Death by a thousand cuts?
A deal has been done on the law to restrict the carbon output of cars sold in Europe. But is it an "empty deal", a noble aspiration savaged by the short-sighted and selfish car industry and car-producing countries, as some environmentalists believe? Or is it "good for industry, good for the environment and good for jobs," as the Socialists say?
It's not yet written in stone. The European Parliament has to vote on it, and so do ministers from the EU's 27 countries. But the deal between senior MEPs and the French presidency is likely to hold because it has the backing of both big political groups in the parliament of left and right.
The Conservative MEP Martin Callanan, who was part of the negotiations, rejected one possible compromise last week but now says: "The deal we have struck represents the best of both worlds. We have shown we can encourage car manufacturers to go green by including incentives for investment in clean technology, but without driving them out of business".
So what has been agreed?
A target of reducing CO2 emissions to an average of 120 grams per kilometre driven by 2012 would be introduced in stages: for example only 65% of new cars need meet this target by 2012. The final target date is now 2015.
A sliding scale of fines that reaches the maximum penalty, 95 euros (£79) per gram over the limit, in 2019.

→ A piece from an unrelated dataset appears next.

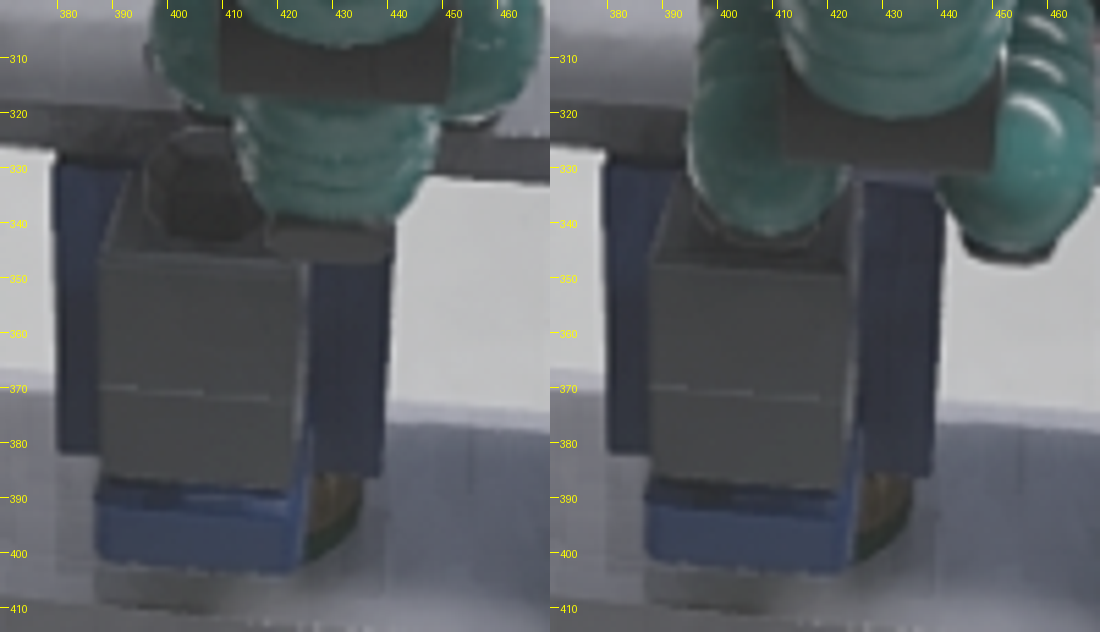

A long-term but non-binding target of cars producing no more that 95 grams of CO2 per kilometre travelled by 2020.
Environmentalists argue this is very much watered-down, compared to at the start of the whole tortuous process.
The German Green MEP Rebecca Harms has told me that the European Union will end up with a 2012 target that is higher than the actual average produced today. "It is grossly misleading to suggest that these measures will address the impact of cars on the climate."
Should the big power blocs of left and right be proud of a rounded, balanced package - or ashamed of a sell-out?